American Singer, Songwriter and Activist. Seeger’s interest in music began early. His father Charles, was a musicologist and his mother Constance, was a violin teacher; both were on the faculty of the Juilliard School of Music. He learned banjo, ukulele, and guitar by his teens and became interested in American folk-music when he was 16. He began working with noted folk archivist and field recorder Alan Lomax before traveling around the country learning rural music. He attended Harvard University and served in the army in World War II. In the ’40s, he became a friend and singing associate of Woody Guthrie before forming the Weavers, which became an enormously popular folk quartet that popularized such folk standards as “On Top of Old Smokey” and Lead Belly’s “Goodnight Irene”.  In the ’50s his sympathies with humanitarian socialism led him to be blacklisted by the House UnAmerican Activities Committee, however he continued to perform wherever he could.

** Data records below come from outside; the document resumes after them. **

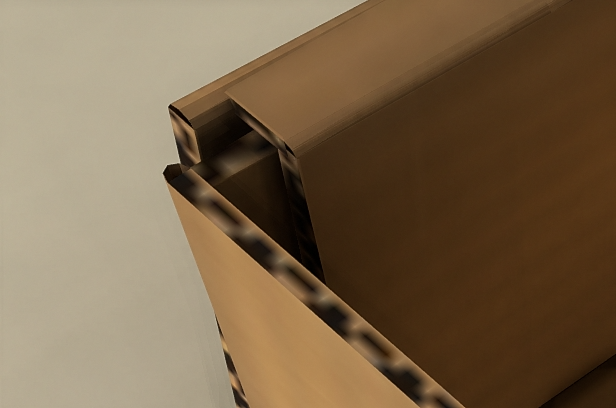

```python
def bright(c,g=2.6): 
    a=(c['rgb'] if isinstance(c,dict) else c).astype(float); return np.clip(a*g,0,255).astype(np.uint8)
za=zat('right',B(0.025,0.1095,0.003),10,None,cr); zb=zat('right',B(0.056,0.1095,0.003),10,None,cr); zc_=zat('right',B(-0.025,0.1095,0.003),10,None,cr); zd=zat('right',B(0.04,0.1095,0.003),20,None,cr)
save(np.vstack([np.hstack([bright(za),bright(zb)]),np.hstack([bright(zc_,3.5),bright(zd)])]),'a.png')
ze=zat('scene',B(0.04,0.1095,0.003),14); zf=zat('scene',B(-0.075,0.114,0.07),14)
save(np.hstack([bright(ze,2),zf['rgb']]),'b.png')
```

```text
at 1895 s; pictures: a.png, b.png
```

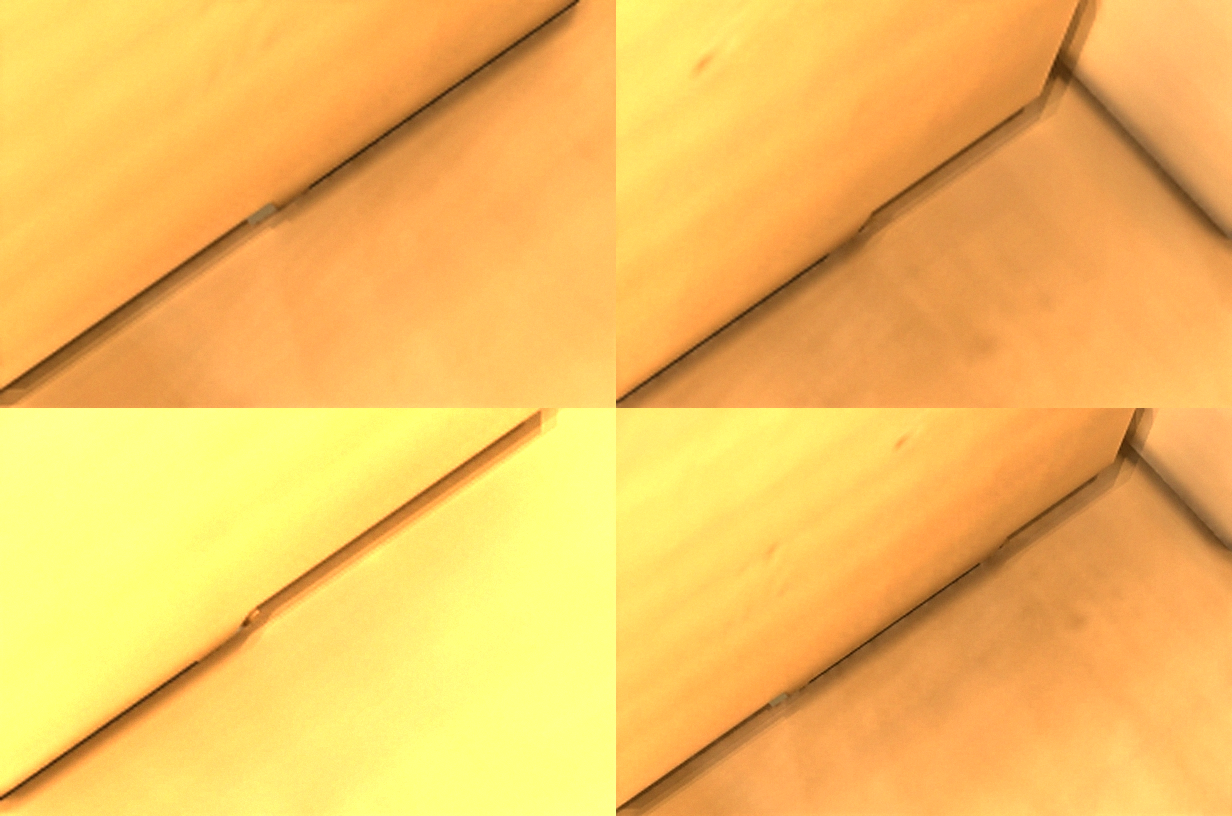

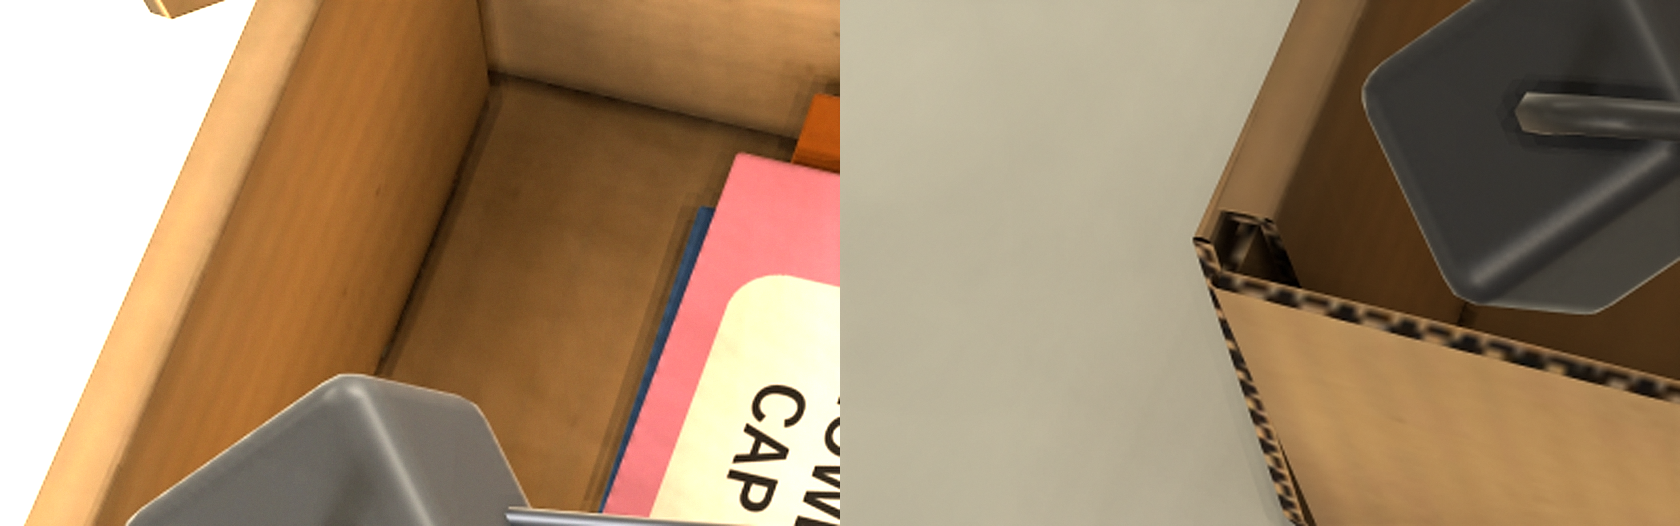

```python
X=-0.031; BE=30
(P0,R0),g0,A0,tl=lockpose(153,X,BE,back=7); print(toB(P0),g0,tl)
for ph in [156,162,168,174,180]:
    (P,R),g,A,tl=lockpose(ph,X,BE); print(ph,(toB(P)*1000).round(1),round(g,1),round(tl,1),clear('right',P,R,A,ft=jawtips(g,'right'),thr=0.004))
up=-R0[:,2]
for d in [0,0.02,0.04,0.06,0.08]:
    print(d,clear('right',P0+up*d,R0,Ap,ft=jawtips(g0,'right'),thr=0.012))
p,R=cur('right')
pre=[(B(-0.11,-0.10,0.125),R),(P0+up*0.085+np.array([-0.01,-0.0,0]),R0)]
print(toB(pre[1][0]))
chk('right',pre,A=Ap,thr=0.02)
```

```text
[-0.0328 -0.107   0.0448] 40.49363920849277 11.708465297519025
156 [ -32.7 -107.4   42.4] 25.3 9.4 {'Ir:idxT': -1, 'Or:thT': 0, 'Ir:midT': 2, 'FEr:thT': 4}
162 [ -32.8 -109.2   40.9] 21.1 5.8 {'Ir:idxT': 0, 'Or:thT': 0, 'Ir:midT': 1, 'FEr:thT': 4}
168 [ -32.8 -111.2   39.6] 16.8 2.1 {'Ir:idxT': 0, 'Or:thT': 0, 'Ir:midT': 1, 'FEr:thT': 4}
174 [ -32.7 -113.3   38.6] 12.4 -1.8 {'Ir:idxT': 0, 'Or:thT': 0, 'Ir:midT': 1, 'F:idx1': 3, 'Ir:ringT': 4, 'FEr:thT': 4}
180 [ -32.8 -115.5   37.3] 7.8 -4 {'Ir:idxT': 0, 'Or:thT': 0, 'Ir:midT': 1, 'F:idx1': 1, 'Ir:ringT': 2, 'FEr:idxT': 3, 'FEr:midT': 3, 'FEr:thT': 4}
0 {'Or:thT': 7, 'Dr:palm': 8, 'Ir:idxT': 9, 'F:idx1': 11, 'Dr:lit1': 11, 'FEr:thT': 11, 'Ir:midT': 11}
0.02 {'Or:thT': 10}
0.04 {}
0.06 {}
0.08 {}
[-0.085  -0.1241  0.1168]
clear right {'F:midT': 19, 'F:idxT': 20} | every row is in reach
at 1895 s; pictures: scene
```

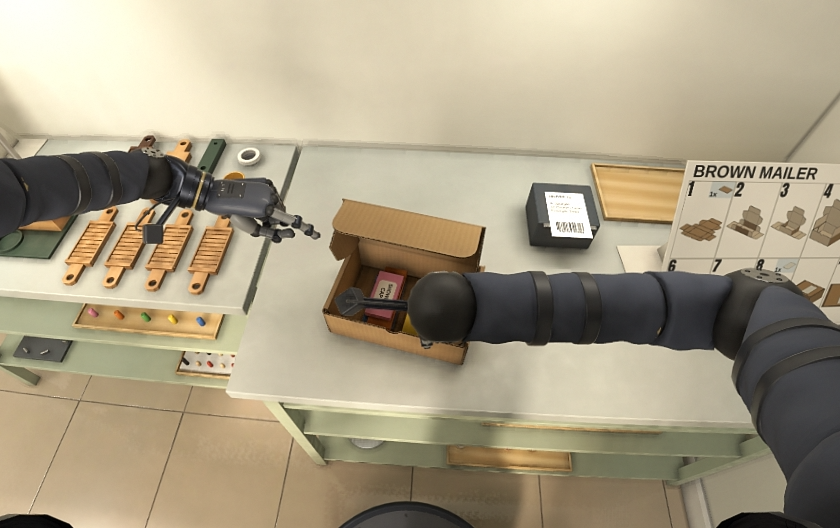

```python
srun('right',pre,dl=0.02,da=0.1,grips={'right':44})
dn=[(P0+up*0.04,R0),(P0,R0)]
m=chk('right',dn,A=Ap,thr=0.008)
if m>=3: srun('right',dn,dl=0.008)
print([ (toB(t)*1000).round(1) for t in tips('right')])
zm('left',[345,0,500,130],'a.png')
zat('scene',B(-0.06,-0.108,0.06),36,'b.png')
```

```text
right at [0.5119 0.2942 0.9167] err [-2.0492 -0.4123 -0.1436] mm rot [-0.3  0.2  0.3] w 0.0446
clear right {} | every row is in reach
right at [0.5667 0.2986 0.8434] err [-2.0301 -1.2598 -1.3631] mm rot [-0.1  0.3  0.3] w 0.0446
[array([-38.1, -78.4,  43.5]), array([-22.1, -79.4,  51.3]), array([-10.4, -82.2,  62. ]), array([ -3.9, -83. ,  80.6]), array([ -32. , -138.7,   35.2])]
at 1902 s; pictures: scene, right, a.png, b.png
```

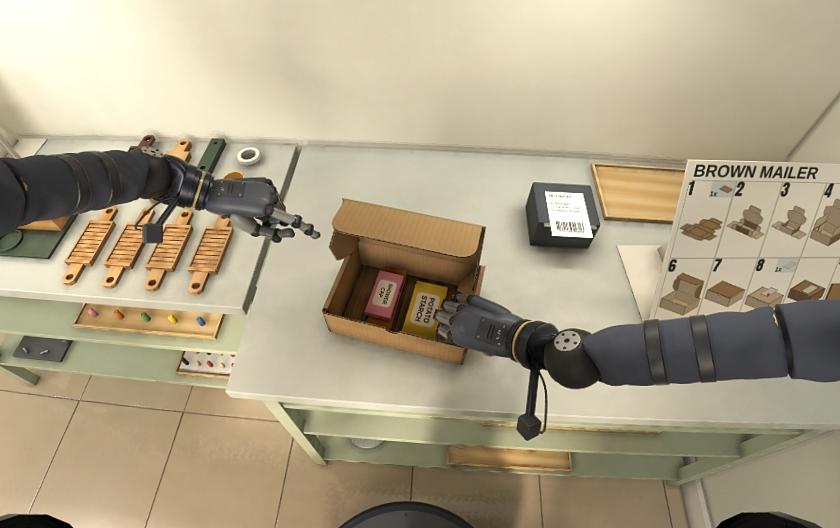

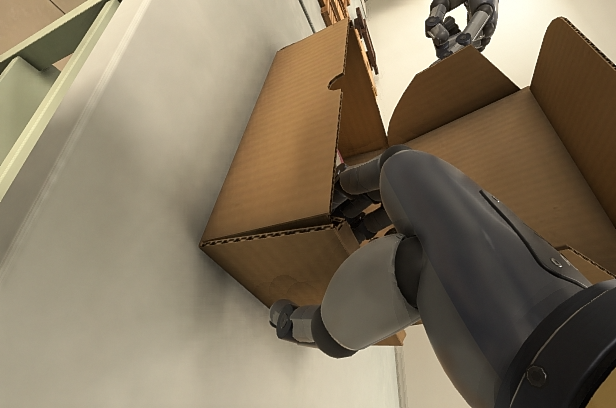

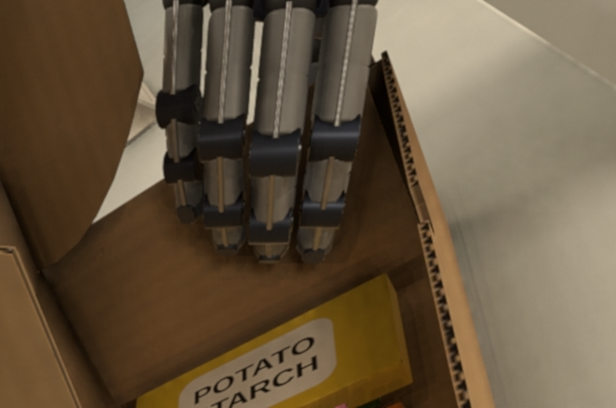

Seeger recorded for Folkways and signed with John Hammond and Columbia Records in the early 60s. A gifted storyteller and music historian, he brought to his audiences not just the songs but the stories of the people who wrote and first sang them. He wrote a number of folk standards including “If I Had a Hammer” and “Where Have All the Flowers Gone?”. With the arrival of the Vietnam War protests, Seeger was rediscovered by a younger audience and in 1965, the Byrds had a #1 hit with his “Turn! Turn! Turn!”. From the mid ’70s on, he worked regularly with Guthrie’s son Arlo, and crusaded for ecology with the sloop Clearwater, giving concerts along the Hudson River. In 1993, he was honored with the Grammy Lifetime Achievement Award and in 1994, he received the Presidential Medal of the Arts, as well as a Kennedy Award. In 1996, he was inducted into the Rock and Roll Hall of Fame as an early influence and later that year, he released his first new studio album in 17 years. Seeger toured and sung around the world and his music instructional books and records have inspired generations of self-taught musicians and folksingers. He died of natural causes. (Originally published on findagrave.com)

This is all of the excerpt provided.